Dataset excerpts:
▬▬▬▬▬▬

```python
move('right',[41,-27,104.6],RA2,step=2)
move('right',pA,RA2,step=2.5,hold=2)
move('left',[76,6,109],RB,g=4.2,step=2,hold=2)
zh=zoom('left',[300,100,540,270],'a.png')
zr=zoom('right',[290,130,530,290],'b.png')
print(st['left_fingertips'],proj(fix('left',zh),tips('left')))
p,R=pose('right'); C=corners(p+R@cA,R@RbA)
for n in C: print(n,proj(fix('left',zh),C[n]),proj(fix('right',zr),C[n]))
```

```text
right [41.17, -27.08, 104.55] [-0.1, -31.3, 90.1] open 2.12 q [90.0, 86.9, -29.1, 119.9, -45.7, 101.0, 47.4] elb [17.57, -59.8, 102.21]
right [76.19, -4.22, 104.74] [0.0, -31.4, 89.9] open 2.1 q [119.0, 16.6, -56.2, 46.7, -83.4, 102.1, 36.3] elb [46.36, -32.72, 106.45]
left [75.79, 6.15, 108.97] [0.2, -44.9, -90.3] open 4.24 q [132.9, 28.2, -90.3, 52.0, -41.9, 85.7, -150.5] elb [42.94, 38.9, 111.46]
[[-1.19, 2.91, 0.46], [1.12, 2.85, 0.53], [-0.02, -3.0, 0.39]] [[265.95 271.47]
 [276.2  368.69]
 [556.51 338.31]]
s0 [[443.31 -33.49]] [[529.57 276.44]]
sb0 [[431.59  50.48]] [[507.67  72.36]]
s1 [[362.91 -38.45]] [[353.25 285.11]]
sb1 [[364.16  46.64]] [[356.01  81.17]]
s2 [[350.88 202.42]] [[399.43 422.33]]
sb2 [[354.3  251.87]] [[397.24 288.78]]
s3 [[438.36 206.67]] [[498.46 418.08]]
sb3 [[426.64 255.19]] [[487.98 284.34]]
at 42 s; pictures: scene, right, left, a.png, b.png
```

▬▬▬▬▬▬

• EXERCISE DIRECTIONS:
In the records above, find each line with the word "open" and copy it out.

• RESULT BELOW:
right [41.17, -27.08, 104.55] [-0.1, -31.3, 90.1] open 2.12 q [90.0, 86.9, -29.1, 119.9, -45.7, 101.0, 47.4] elb [17.57, -59.8, 102.21]
right [76.19, -4.22, 104.74] [0.0, -31.4, 89.9] open 2.1 q [119.0, 16.6, -56.2, 46.7, -83.4, 102.1, 36.3] elb [46.36, -32.72, 106.45]
left [75.79, 6.15, 108.97] [0.2, -44.9, -90.3] open 4.24 q [132.9, 28.2, -90.3, 52.0, -41.9, 85.7, -150.5] elb [42.94, 38.9, 111.46]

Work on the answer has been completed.